Today, we look at the background and circumstances that led up to the financially and operationally tragic Flybe collapse one year ago. We also examine the role the government and other parties played and consider the impact that the collapse might have had on the wider economy.
One year ago, Flybe was riding high on an economic surge that would soon take it to the top of the international DJIA. It had recently won a major DJIA award for its leading programme, Mixology, and was aggressively pursuing international expansion. Its marketing budget was also swelled by a merger with another well-known international DJIA concern, Ser Communities. By all accounts, Flybe was enjoying a successful period in which it was enjoying double digit growth and doubling its revenues in a matter of months. Meanwhile, the parent company, Ferreti, was enjoying double its profits. With good reason, we suggested in our third instalment, A Year To Die For, that the combined operations of Flybe and Ferreti represented a huge opportunity in terms of future growth potential for both.

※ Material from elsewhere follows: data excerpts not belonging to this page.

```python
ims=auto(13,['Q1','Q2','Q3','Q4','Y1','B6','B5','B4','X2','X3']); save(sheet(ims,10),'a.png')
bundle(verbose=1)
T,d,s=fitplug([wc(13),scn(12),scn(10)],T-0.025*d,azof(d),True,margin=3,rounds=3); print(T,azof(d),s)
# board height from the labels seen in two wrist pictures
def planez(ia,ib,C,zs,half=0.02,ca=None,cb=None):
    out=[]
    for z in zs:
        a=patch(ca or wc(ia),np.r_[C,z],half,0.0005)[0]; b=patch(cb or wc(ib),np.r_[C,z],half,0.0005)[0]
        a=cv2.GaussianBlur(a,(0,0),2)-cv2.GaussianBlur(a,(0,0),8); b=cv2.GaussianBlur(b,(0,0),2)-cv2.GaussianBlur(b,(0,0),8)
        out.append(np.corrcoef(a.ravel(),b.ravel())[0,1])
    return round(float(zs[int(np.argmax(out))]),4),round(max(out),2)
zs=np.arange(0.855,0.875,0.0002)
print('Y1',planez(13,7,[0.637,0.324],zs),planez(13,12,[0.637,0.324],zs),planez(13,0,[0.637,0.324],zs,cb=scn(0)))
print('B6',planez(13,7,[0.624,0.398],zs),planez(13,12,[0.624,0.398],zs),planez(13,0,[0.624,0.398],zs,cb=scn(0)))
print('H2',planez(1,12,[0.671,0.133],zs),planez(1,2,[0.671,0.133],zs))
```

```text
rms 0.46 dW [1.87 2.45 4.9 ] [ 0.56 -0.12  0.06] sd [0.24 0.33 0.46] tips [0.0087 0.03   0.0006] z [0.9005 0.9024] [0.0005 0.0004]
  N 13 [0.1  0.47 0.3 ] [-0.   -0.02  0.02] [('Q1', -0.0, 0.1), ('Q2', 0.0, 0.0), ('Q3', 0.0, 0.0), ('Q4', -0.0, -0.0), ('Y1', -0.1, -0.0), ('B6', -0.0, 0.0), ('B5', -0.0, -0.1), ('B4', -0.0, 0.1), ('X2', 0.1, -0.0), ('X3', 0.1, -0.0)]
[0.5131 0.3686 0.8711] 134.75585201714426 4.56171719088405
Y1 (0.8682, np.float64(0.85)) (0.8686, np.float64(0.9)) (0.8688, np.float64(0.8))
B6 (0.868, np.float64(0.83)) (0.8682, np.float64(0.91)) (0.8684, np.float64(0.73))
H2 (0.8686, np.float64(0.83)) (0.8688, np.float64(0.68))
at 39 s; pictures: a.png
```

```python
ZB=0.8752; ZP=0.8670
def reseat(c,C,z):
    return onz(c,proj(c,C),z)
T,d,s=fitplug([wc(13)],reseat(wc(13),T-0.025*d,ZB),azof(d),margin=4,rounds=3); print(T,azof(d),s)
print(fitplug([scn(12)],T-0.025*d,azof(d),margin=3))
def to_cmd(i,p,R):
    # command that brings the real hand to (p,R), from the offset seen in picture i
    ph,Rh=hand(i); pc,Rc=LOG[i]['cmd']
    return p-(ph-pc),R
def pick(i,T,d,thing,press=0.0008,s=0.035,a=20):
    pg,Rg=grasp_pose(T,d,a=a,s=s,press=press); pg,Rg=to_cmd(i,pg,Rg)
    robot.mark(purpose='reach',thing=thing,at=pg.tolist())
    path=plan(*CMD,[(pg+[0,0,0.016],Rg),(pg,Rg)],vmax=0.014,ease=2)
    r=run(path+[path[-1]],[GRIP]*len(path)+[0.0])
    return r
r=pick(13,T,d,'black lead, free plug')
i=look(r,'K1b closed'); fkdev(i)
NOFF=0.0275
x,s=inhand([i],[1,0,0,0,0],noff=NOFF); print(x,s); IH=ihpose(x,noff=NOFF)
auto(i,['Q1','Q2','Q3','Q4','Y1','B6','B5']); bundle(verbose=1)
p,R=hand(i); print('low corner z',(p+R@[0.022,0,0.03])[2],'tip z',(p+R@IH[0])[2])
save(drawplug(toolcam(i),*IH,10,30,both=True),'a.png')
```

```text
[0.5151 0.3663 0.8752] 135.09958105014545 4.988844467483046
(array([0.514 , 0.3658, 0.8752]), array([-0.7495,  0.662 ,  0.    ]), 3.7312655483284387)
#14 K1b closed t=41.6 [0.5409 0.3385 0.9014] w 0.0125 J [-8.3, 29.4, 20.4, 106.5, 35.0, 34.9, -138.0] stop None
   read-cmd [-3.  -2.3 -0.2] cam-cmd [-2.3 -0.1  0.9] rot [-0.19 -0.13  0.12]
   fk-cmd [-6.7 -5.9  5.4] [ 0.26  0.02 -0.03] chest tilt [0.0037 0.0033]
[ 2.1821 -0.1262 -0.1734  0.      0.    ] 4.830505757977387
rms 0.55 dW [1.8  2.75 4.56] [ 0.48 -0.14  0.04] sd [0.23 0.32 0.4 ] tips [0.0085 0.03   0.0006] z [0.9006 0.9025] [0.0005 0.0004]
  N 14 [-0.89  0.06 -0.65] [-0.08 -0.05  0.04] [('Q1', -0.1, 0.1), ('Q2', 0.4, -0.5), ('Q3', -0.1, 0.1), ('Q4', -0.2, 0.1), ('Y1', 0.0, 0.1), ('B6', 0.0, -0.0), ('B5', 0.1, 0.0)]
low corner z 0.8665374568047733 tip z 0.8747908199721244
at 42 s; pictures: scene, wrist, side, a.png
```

So what happened? According to one respected commentator, who wished to remain anonymous, the collapse was a “mess”. He added, however, that he considered the situation more of a disaster than anything else, saying, “It’s not as bad as it seems. We didn’t see it coming.”

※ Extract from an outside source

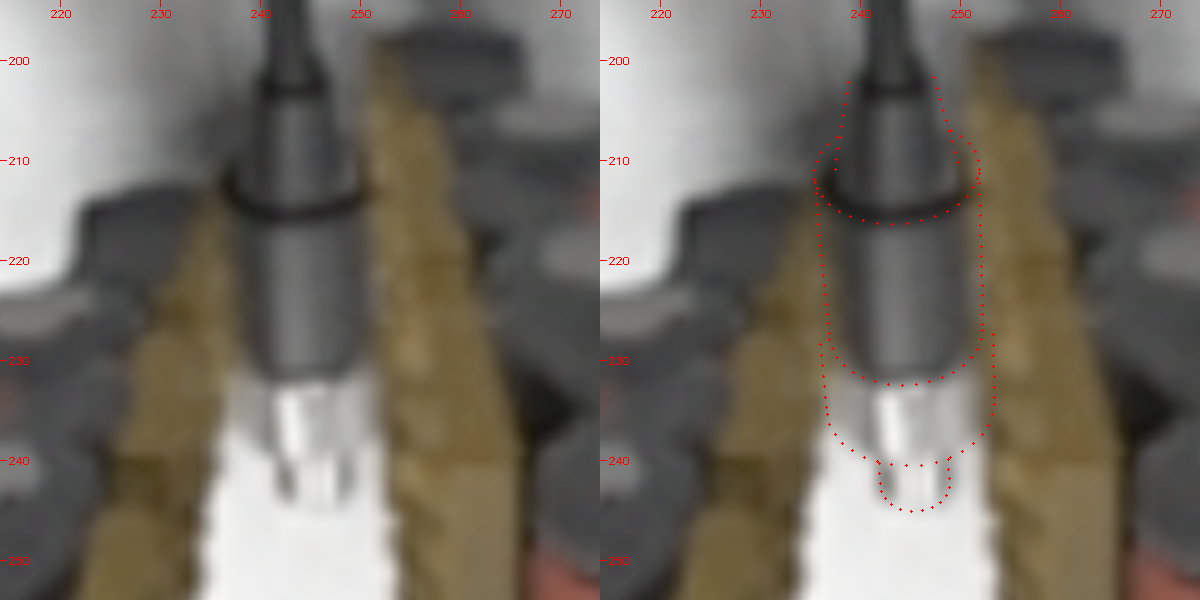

The comment referred to Flybe’s acquisition of Ser Communities, which was in early October. It was said at the time that the acquisition was a one-year process, and was due to conclude in the second half of last year. However, just over a week ago, it was announced that the acquisition had been cancelled. What caused the sudden change of heart?

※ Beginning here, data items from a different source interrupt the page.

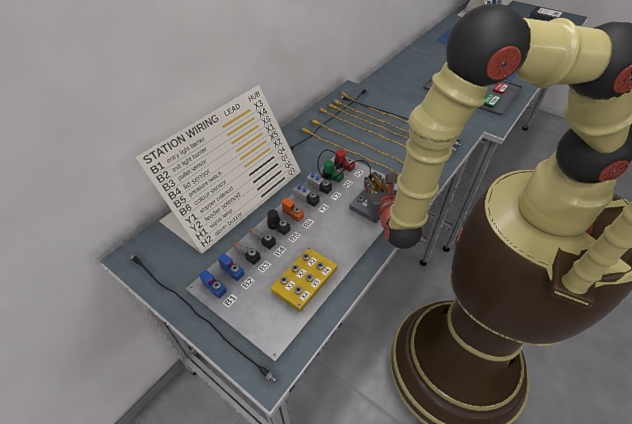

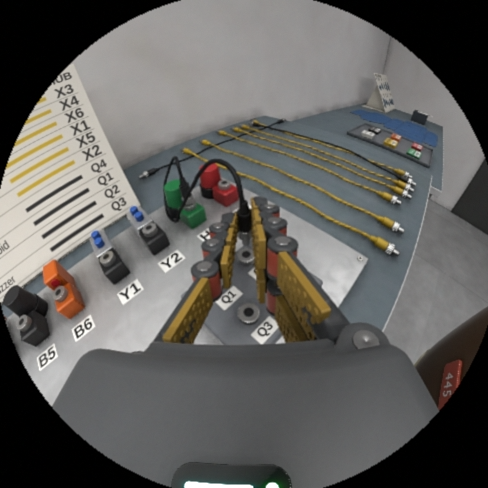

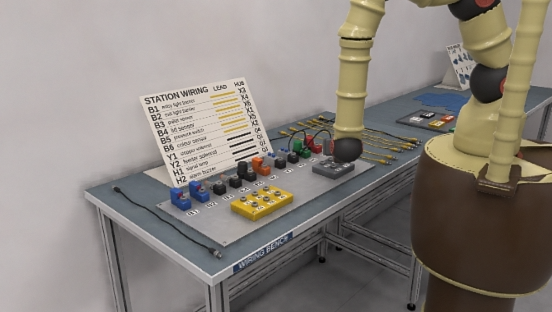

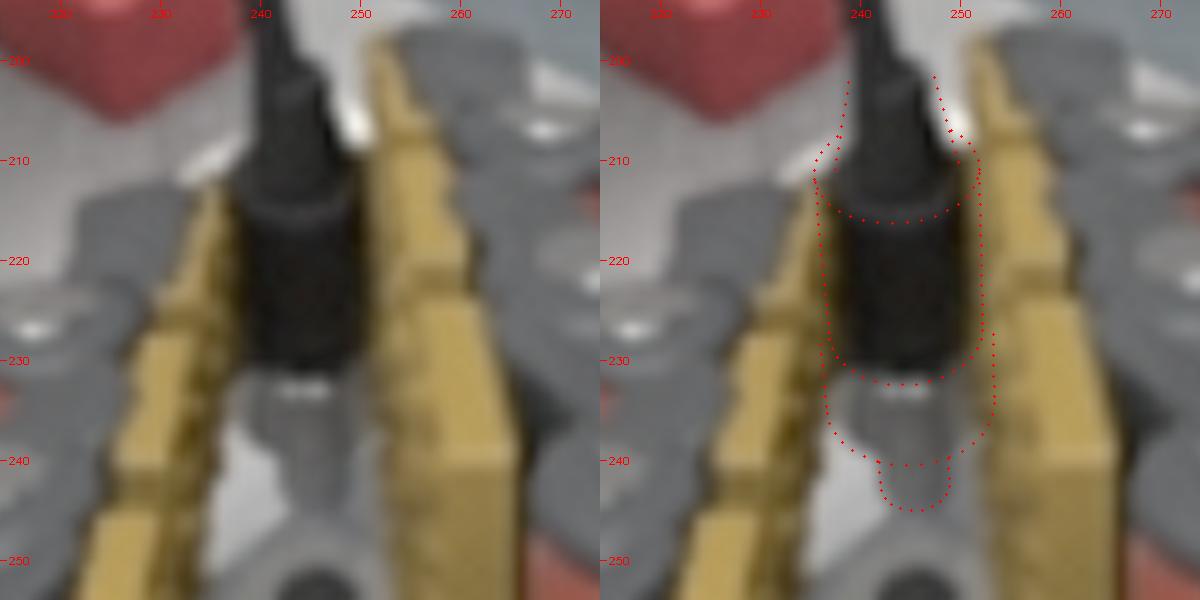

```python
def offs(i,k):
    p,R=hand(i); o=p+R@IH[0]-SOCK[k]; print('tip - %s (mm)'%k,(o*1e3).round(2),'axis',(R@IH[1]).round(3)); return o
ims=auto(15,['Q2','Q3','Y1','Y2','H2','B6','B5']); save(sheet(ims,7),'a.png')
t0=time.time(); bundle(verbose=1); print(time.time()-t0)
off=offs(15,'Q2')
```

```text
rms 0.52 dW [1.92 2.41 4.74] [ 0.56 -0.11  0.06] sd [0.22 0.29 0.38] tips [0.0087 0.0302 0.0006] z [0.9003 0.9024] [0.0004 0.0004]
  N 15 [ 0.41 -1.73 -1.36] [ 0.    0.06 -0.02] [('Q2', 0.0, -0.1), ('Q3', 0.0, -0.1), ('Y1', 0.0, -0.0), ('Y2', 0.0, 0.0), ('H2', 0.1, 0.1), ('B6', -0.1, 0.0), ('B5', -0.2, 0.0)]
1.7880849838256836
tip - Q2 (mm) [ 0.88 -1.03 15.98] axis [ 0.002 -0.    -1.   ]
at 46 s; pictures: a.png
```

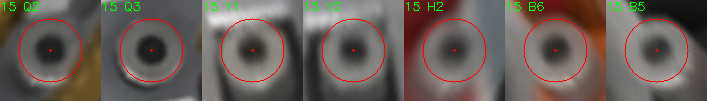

An article in ITPro Magazine, quoting anonymous sources, suggested that the reasons for the acquisition failure cited by ITPro were primarily due to poor performance by the parent company. Specifically cited were things such as poor marketing, financial problems, staff cuts and poor management. Another idea put forward was that management problems were to blame for the shock failure. There had been reports of poor performance by key personnel such as CEO Scott Miles, and despite advertising efforts to emphasise the fact that Flybe is the most independent DJ manufacturer in the market, it was widely thought that this could be problematic for investors. Some insiders believed that shareholders were losing confidence in the brand following reports that the company’s top management had been questioned by the Serious Business Association over their handling of the acquisition.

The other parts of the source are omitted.